『ボクらの時代』後編 拝見

先週に引き続き、『ボクらの時代』の後編を拝見。
なんだ、藤原竜也さんが話しているのがたくさん聞けるかと思ったら、ほとんどしゃべらないのね。
というより、後の二人がぽんぽんしゃべるのね。
三人以上人がいると、すぐに聞き役に徹する人がいるけれど、もしかして藤原さんもそうなの?
ちょっと意外だ。
とは言え、話ははずんで、楽しんで聞けた。
市川さんと小栗さん、自我が強い二人だけだったら、ネット際のボレーの応酬みたいになるところを、藤原さんが緩衝材になっているような、そんな感じだった。

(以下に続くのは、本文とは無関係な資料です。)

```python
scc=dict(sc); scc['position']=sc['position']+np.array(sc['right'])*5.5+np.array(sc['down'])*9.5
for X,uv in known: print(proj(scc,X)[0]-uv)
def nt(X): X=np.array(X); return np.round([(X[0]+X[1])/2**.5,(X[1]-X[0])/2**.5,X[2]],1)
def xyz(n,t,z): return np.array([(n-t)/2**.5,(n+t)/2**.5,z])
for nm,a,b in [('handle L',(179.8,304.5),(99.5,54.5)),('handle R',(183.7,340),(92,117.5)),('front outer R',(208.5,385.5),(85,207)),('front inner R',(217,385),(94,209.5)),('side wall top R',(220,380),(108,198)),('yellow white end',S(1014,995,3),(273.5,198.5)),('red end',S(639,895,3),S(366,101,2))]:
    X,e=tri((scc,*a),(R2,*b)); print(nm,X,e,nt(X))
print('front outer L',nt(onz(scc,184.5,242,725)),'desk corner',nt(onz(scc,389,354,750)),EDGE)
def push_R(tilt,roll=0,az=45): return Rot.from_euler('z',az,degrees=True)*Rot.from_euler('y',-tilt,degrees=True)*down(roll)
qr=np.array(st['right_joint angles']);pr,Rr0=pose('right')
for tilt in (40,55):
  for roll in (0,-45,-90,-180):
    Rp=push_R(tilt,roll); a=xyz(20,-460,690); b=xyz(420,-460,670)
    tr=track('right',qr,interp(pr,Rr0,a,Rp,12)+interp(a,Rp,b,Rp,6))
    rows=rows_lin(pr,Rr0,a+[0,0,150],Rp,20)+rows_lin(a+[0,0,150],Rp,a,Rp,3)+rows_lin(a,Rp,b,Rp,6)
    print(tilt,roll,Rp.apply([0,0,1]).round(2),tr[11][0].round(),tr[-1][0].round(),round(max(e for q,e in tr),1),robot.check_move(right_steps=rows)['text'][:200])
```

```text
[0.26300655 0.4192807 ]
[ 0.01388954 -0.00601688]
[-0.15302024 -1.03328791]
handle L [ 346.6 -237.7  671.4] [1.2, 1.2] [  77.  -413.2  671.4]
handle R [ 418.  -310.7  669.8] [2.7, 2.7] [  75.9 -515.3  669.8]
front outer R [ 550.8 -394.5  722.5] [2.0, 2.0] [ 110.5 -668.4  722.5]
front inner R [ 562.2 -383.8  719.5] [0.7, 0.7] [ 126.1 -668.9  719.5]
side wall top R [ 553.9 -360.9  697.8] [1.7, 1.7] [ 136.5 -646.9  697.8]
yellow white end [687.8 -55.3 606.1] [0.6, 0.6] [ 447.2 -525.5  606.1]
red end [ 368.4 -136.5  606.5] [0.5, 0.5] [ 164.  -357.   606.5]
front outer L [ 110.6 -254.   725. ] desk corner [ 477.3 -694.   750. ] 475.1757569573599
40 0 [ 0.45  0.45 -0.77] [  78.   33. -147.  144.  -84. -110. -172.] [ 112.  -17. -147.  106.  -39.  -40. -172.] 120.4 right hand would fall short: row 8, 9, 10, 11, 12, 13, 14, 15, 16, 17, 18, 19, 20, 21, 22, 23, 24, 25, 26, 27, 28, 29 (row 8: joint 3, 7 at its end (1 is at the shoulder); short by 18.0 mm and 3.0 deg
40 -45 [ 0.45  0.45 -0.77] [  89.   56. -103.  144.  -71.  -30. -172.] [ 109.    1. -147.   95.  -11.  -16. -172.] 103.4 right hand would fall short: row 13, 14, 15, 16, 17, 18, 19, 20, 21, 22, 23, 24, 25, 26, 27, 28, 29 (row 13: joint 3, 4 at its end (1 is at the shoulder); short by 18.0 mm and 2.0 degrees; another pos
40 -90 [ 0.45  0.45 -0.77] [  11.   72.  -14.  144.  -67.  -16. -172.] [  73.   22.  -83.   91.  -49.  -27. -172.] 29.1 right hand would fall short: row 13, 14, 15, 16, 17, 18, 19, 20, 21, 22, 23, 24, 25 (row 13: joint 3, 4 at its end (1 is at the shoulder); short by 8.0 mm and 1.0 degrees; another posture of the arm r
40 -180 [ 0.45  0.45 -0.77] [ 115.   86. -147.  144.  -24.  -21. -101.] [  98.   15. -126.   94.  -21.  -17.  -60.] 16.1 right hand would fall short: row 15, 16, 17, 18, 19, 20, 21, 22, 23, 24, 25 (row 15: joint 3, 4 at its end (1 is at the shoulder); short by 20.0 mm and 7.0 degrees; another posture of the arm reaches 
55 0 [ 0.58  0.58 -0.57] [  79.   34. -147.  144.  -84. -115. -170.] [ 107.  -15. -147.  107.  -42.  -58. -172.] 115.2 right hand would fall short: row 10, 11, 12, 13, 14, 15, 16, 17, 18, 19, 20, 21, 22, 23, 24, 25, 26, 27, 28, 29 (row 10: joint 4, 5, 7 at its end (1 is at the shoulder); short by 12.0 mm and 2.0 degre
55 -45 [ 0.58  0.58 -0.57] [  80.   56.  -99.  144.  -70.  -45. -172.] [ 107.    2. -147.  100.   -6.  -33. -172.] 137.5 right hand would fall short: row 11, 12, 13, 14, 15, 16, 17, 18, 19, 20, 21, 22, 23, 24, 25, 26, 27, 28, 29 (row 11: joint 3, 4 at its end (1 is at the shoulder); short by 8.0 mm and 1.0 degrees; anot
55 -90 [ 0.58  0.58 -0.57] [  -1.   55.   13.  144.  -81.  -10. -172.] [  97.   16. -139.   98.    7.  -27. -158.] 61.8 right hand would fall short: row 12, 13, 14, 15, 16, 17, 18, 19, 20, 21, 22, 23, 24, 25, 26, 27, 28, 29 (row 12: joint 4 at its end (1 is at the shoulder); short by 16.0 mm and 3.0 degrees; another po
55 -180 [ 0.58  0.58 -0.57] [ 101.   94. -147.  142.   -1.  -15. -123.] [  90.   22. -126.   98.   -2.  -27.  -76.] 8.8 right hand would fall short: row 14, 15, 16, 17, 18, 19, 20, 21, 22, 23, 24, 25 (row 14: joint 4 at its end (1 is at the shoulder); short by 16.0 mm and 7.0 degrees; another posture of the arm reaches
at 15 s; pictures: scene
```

ところで、小栗さんが演出がしてみたいというのは、ずいぶん前にも蜷川さんとの話として何かで読んだ。
割りと本気なのね。
蜷川さんは、演出をすると、役者としては下手になる、とも言われていた。
小栗さんが、今回、演じているときに相手がこう出たらもっといいとか考えたりする、と言っていたけれど、そういう演出家視点が高じると下手になる、っていうことなのかな。
それにしても、いろいろと面白い話をする人だ、小栗さんは。
エキストラの話は、すごく興味をひかれた。
エキストラがそれほど重要なものだということは、言われないと素人にはぴんと来ない。
芸能学校の話だけど、国策として映画に力を注いでいる韓国などと違い、日本では、芸能高校だってあるかどうか。
ここの当たりの事情が、「人気が出てから、さあどうするか」という日本芸能界の体質になってしまっているのは、明白だ。
韓国みたいに、自分たちの国を世界にアピールするのに映画が有効な武器になる、という長期のビジョンを、日本の政治は未だに持てないでいる、というのは寂しい。
小栗さんの、学校を作ってちゃんと教育を受けた人たちをエキストラに使って、質の高い映画を、という夢は素晴らしいと思う。
40歳までに、というのはずいぶん具体的だけど、もう少し前倒しになると思う。

こんな風に、小栗さんの物の考え方の本質がやっと見えかけていたところに、市川さんに先に「俯瞰して見ている」とずばり一言で言われてしまった。
私が、『ムサシ』に向けていろいろインタビューを読んだり、ラジオも聞いたりして、時間をかけた上なのに、少し話すだけであっさり見抜いてしまうなんて。
市川さんの目は、すべてを見抜いているような目、と誰かが形容していたような気がするけれど、その通りだった。
しかも、嘘を言わないでストレートに話す人だという印象は、ますます強まった。
一流の人同士というのは、お互いを理解するのに時間がかからないもののようだ。

ところで、小栗さんが言う、自分たち(役者)というのは、必要なくなる仕事……表現が違うかも知れないけど……つまり小栗さんが言いたかったのは、社会での必要性が薄い方だ、という意味ではないかと。
ずいぶん前に、ジャニーズ事務所の東山さんが雑誌か何かのインタビューで同じことを言われているのを読んだことがある。
私は、それを読んだ時に、「馬鹿言わないで」と思って、我がアイドルも同じくそのように思い込んだら一大事だとばかり、戦略を練ったものだ。
人類が、2500年以上前に掴んだ芸能を放棄することなく、脈々とここまでやって来たのは、それを食べ物と同じく必要としたからに違いない。
これが現実なのに、いまさら必要性を云々する、その根拠となるものは何なのか。
ましてや、携わっている人たちがそれを言うなんて。

他の動物たちが必要としていない、芸能をはじめとする、人類の、一見、生命維持に結びつかない活動は、実は肥大した大脳を維持するための行為だとする説がある。
確かに、人類が他の生物に比べて最も際立った特質は、その大脳にあるし、それは人類の進化と共にどんどん発達していったのだから、この説には説得力がある。
この説が真かどうかは知らない。
だけど、この先の人生が、芸能が一切消えてなくなった世界だったら、と、SFのようなありえない想像をしてみたら、ひどく殺伐とした最低の気分になってしまった。
とてもまともな神経では生きていけそうもない。
もともと欝っぽい体質だし、発作的に死ぬかもね。

そんなことを感じていたら、市川さんが、ギリシャ悲劇からの歴史に触れてくださった。
「夢を売る仕事だ」と。
夢。夢と言うと、ただの現実逃避と思われそうだけど、ビジョンを与えてくれるピースのようなものだと、私は捉えている。
素敵な人だ。
確かに市川さんは女性にもてそうだ。
それと、小栗さんも、藤原さんもね。

PS.
藤原さんの髪がずいぶん長くなった。
長くても短くてもどちらも似合うし、どちらも素敵なので、どちらでもいいとは思うけど、
日本人男性で、長い髪がこんなに上品に似合う人はなかなかいないので、私はひそかに長い髪派である。
というわけで、ちょっと嬉しい。